A global slamming force model for offshore wind jacket structures

Abstract

Under certain harsh environmental conditions, jacket structures supporting offshore wind turbines might be exposed to plunging breaking waves, causing slamming forces that affect the structural integrity and fatigue life. The slamming forces should thus be properly considered during the design, but a suitable force model specifically for jacket structures is currently in absence. In this study, a five-parameter force model is developed for estimating global slamming forces due to plunging breaking waves on jacket structures, based on statistical analyses of experimental data from the WaveSlam project. The force model is developed by considering a total of 176 individual breaking waves, under six wave conditions.
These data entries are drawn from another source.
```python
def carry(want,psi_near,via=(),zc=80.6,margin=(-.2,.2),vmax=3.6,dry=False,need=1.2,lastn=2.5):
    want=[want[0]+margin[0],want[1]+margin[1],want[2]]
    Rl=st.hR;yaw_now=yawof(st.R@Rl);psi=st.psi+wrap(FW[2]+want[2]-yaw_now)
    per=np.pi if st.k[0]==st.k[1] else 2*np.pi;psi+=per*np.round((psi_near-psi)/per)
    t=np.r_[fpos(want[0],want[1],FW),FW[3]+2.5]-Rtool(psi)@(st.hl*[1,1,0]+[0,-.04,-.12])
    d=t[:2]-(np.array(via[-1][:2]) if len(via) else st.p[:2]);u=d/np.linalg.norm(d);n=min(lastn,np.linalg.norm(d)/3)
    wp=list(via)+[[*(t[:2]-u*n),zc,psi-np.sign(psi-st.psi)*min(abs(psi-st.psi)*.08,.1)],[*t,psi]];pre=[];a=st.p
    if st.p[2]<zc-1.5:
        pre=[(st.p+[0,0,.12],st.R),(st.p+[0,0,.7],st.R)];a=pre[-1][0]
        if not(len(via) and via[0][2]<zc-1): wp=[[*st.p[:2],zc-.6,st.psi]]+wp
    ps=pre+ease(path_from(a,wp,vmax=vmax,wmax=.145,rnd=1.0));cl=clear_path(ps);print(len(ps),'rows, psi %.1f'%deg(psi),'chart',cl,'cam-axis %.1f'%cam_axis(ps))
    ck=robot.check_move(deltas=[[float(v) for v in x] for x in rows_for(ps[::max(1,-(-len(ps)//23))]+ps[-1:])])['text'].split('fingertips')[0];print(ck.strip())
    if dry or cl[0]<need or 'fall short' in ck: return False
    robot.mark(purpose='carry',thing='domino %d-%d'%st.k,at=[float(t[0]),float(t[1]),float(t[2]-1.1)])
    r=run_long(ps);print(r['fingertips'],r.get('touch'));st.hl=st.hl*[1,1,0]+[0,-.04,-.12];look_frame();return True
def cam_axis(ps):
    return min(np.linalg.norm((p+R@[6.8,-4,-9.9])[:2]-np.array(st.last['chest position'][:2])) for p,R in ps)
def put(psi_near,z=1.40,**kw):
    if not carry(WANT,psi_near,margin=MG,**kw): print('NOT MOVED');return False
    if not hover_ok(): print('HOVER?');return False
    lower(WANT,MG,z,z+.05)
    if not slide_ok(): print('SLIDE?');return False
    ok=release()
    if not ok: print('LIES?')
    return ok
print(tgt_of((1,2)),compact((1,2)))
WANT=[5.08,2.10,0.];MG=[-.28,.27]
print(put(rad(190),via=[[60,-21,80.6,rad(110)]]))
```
For each individual breaking wave, the time history of the slamming force is calculated based on hammer test data in addition to wave test data, and the wave parameters are acquired from a wave elevation measurement. The acquired time histories and wave parameters are then used to determine the parameters involved in the force model, including two exponential parameters (i.e. α1 and α2) and three dimensionless coefficients for the expressions of wave-dependent parameters (i.e. duration coefficient ζ1, rising time coefficient ζ2, and peak force coefficient ζ3). It is found that α1, α2, ζ1 and ζ2 are approximately constant, and ζ3 follows a lognormal distribution. The quantile that determines ζ3 should be carefully selected so as to provide a conservative prediction. A quantile of 95% is suggested in this paper, and it is found to be conservative based on the verification of the developed force model. Therefore, for a given sea state, this force model can give a deterministic and conservative prediction of the slamming force time history, regardless of the randomness of slamming forces. Challenges for the application of the force model are also addressed.